На Сан-Поло я уже забыла, зачем приехала в Венецию, – но бычьи кости разрушили кампо, возвращая ужас боёв. Где сейчас кости тех быков, и несёт ли Венеция их в своём гигантском дырявом мешке? Они ревели, кровоточили, а люди смотрели на это с балконов Сан-Поло, откуда глаз быков не разглядеть.
Я направилась в сторону Дорсодуро, чтобы затеряться среди людей в узких калле.
Весь мир стареет, как сестиере Дорсодуро, дома́ в котором ниже пояса обшарпаны, а выше пупка ещё сохраняют достоинство, не поддаваясь возрасту. Накопленный за столько веков свет в золотой час одевает Дорсодуро в венецианский оттенок, узнаваемый даже на мутной фотографии. Его не спутаешь с оттенками любого другого города.

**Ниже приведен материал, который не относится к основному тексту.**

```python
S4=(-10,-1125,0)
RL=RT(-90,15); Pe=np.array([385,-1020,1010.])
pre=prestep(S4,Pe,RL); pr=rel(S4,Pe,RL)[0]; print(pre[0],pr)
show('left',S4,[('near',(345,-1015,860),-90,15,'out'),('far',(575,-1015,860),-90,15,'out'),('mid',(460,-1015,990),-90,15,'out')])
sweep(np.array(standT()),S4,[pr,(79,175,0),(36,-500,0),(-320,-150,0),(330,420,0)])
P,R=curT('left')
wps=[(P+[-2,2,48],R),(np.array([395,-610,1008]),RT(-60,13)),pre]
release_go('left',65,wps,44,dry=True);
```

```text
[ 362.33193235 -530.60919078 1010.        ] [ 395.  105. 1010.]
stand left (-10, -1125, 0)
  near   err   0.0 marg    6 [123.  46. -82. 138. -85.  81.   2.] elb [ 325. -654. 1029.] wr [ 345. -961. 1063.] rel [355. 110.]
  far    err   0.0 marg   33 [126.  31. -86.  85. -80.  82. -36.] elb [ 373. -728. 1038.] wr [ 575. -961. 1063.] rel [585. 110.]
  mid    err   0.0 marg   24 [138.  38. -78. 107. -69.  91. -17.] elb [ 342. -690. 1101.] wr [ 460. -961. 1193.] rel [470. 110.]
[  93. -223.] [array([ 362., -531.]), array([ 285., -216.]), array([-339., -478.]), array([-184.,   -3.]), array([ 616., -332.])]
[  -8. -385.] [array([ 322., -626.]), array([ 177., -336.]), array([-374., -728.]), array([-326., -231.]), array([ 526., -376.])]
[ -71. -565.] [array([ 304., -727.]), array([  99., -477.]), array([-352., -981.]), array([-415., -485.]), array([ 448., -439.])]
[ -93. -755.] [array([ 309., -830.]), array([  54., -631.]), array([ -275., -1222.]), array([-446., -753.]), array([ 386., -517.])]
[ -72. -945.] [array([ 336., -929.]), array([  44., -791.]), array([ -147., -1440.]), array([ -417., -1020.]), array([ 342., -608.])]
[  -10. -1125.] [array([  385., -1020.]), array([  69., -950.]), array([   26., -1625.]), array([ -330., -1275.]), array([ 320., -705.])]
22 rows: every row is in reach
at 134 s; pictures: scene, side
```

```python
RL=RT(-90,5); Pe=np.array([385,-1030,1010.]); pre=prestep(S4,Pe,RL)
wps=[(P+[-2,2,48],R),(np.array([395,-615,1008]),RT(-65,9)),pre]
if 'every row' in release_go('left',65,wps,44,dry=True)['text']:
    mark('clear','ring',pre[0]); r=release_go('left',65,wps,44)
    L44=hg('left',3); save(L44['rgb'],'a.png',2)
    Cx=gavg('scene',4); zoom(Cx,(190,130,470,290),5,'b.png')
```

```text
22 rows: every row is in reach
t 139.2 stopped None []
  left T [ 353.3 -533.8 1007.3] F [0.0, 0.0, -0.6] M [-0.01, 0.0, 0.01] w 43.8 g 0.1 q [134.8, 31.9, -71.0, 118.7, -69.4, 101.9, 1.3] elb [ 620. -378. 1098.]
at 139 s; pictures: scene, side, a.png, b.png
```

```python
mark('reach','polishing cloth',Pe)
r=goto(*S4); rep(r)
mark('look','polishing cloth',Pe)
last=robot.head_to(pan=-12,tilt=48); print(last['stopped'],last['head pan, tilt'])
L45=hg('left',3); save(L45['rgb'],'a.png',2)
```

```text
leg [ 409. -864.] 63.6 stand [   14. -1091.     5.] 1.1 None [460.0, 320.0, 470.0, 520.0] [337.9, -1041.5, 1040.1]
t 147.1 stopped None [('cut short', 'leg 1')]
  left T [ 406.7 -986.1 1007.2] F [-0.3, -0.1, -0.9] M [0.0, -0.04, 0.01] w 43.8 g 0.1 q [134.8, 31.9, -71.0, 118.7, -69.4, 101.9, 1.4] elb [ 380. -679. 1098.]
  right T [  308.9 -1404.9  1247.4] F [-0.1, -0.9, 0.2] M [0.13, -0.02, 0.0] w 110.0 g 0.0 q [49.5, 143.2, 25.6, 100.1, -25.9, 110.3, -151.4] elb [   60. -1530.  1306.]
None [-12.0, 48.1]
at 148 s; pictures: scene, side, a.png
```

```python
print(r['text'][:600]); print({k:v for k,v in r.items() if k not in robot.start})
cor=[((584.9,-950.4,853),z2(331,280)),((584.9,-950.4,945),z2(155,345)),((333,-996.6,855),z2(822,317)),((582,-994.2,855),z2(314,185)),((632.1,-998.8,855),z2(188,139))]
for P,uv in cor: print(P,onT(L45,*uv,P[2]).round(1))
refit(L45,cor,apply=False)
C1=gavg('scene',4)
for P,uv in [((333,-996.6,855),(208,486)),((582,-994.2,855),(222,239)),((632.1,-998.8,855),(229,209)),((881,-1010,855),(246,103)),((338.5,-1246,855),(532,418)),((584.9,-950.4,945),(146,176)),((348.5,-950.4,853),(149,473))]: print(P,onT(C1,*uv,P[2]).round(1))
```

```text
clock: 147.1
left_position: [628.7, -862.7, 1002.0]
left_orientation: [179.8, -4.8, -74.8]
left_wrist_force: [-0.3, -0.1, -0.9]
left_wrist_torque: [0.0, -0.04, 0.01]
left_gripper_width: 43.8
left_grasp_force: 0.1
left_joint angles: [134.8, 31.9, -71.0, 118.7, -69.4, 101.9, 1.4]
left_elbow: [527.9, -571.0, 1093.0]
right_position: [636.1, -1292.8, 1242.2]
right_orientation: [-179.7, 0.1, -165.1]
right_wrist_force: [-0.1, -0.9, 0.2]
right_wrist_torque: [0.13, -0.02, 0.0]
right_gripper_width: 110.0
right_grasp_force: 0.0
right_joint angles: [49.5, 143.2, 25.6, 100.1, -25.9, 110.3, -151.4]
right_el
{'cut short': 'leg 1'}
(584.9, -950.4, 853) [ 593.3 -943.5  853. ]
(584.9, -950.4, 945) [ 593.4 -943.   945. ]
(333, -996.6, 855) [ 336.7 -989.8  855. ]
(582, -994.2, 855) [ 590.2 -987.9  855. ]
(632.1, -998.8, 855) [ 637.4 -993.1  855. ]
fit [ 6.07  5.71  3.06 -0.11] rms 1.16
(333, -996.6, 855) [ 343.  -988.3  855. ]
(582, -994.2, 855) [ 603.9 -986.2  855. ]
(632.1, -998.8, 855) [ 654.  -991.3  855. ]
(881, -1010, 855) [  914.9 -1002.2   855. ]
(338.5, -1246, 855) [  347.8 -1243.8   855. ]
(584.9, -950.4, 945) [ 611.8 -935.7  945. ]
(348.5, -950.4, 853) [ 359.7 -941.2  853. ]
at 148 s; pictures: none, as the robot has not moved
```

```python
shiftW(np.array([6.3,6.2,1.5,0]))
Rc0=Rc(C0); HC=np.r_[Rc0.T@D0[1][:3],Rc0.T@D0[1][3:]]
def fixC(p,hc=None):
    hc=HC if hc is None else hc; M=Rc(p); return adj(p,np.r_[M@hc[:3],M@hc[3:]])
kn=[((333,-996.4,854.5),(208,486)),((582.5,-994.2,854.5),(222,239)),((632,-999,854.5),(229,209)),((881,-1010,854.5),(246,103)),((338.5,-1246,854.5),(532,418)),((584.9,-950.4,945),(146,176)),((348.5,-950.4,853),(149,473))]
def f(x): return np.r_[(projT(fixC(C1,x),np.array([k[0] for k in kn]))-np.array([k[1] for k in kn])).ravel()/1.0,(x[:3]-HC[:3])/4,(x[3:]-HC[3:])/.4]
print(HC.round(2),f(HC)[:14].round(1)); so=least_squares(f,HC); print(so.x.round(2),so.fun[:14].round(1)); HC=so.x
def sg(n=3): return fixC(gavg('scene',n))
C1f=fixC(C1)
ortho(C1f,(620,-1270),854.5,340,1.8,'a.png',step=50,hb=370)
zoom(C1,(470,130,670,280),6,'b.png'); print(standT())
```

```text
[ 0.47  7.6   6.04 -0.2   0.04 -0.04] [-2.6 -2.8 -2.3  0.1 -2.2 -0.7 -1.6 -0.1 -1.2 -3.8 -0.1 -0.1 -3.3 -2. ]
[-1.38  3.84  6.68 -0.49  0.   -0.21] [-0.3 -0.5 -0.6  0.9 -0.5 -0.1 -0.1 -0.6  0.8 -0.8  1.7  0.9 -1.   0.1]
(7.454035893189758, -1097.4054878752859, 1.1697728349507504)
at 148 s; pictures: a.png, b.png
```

Но Венеция стареет быстрее остального мира. Гуляя по набережной вдоль канала Джудекка, можно уже сейчас увидеть, что́ будет с остальным миром через пару сотен лет.
…За всем этим на рынок Пескерия в Риальто я попала только к закрытию. Хотела сейчас же ощутить запах рыбы. Никакой парфюм не нравится мне так, как он. Не тошнит, его хочется всё больше.
Но между колонн рынка в послеобеденном свете застала лишь войско чаек, сражавшихся за рыбные кишки. Галдя, птицы, походившие на жирных котов, выкорчёвывали головы и хребты из разорванного мусорного мешка. Как туристы, бродящие по венецианским фондамента в попытке урвать то, что от осталось от города.
Человек мечется по свету в поисках воспоминаний, складирует их за пазуху, чтобы в старости доставать по одному и разглядывать.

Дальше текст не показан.